So most the capital will be now growth based. Other than the aspect of new investments that we may choose to make, may be in really the second half of the year with regards to testing and development services that we may beginning to leverage off of the platform, new services. I think I did miss though, I think I mentioned that there is one major switch market in the second half that I didn’t see in our sheet here and that is St. Louis, and so we will be deploying one more switch market in the second half of this year.

James Breen – Thomas Weisel Partners

Great, thanks. And just one follow up in terms of the revenue breakdown between wireless and the cable/CLEC space, can you just talk about sort of the different trends you are seeing in the vertical?

Rian Wren

Yes. The trend that we are seeing which I think you would find commensurate with what you’ve been hearing from the different segments is that cable as a percentage of our business has begun to rise a little bit. Obviously, we’ve all listened to the great success that Comcast continues to have, particularly on the phone side, and we serve them pretty much everywhere we operate. And so cable has moved up from slightly from around 14% to mid 14.5%, 14.3% to 14.5% of our business. Wireless, we’ve seen – these numbers are from the end of last year to today. We’ve seen a significant growth in wireless from 60% of our business upwards of 65%. So wireless continues to show robust growth.

And as you would expect the CLEC space, mainly focused on enterprise is as a percent of our business dropped slightly from about 21% to just under 20% and change. So, really what we are beginning to see here is a continued almost acceleration with regards to the traditional landlines moving from the incumbent carriers to the competitive space. In the second quarter announcement, the Bell companies has now raised over an 8% year to year increases in landline loss. So, there is a three-year sequential increase in landline loss moving to the carriers that we’ve seen.

The wireless companies with their recent introduction of (inaudible) to our unlimited packages I think continue to see great minute growth, and of course the substitution from landline to wireless only I’ve seen numbers that range from 13% of the households to as high as 16% of the households are now wireless only. So, in that space cable wireless continues to be major customers segments for us and that momentum of people shifting from traditional landlines to competitive carriers continues to bode well for our business.

James Breen – Thomas Weisel Partners

Great, thank you very much.

Operator

Thank you, sir.

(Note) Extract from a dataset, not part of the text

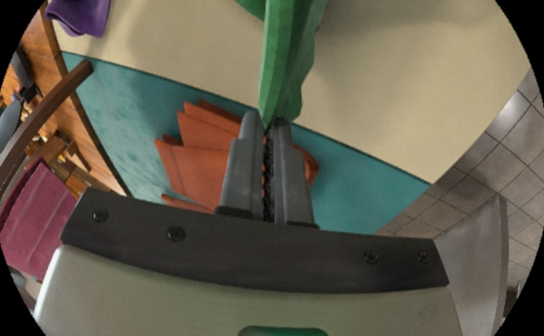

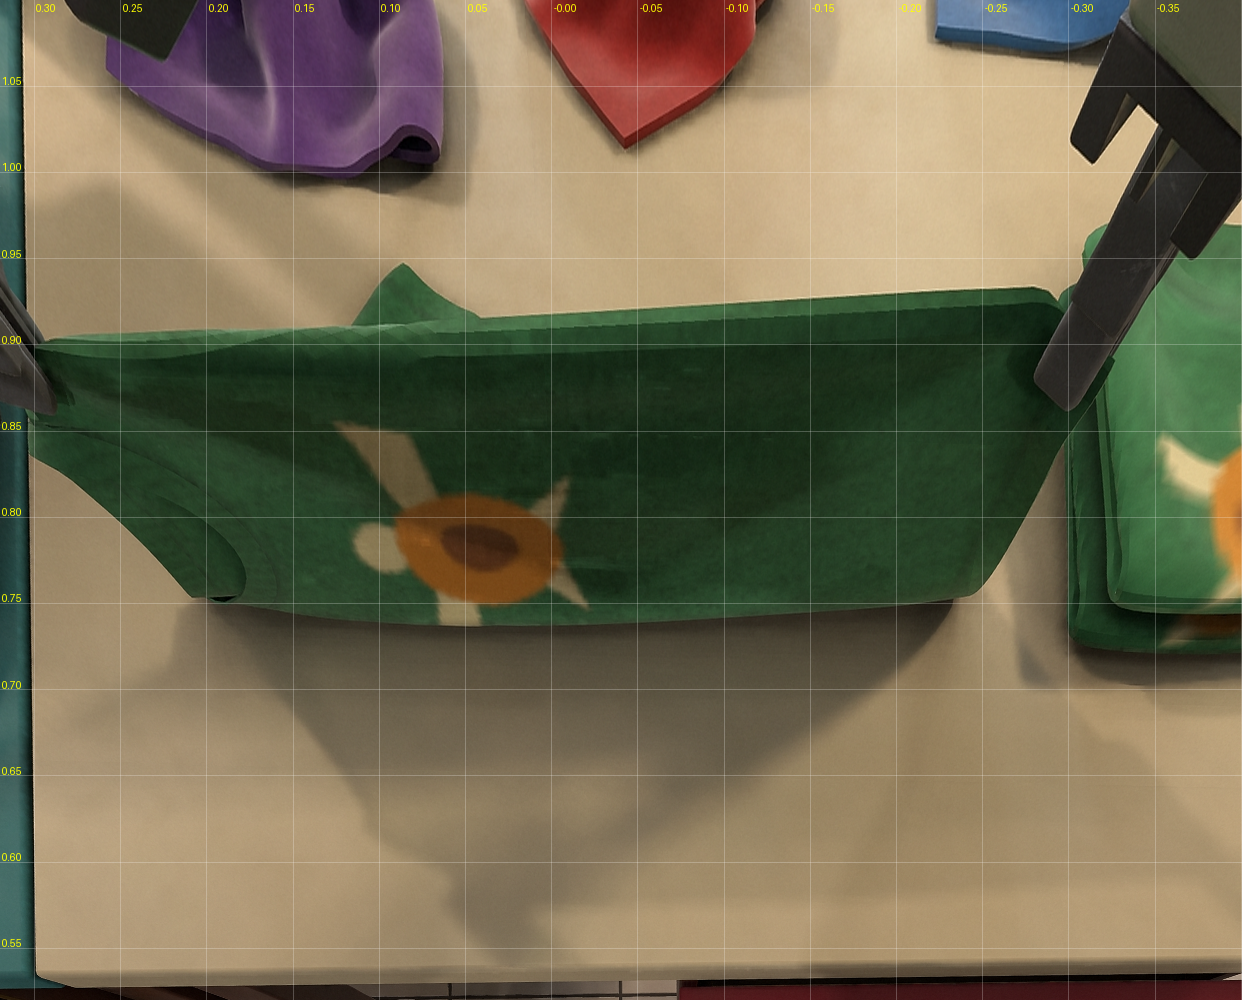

Our next question comes from the line of Tim Horan with Oppenheimer. Please go ahead.

Tim Horan – Oppenheimer

Thanks, guys. Couple of questions, maybe more market size related. Rian, at the end of the day what percentage of the US market do you think you can actually serve from an interconnection basis, one? And secondly what do you think the size of the terminating access market is at this point now that you’ve gotten to kind of study it a little bit better.

And then on the third front, you showed a huge amount of operating leverage this quarter, do you think your expense run rate and your headcount and the facilities that you have can handle the growth over the next couple of years or we’ll continue to see a lot of leverage in kind of a three to four year period, or do you think you’d kind of rather hold margins more in this range? Thanks.

Rian Wren

Okay. First question, I think where the markets go today, as of the second quarter, we are currently in 45 of the top 50 MSAs and 76 of the top 100 MSAs. With regards to our plans for this year with the additional 12, 11 plus 12, over the 30 markets that we’re putting in place, that number should change by the end of the year. We should be covering all 50 of the top 50 MSAs and 88 of the top 100 MSAs. And my information tells me that the top 100 MSAs cover about 78% of the population of all the MSAs in the US. So, I think we are going to get fairly significantly penetrated. In fact, many of the comments that we’ve recently have been getting from customers is their surprise at just how pervasive Neutral Tandem is with regards to its deployment, not only in the major markets, but we can reach pretty deep. So, we have been getting some very good comments on that. So, I think we are going to have some fairly good coverage over the next couple of years here across the population.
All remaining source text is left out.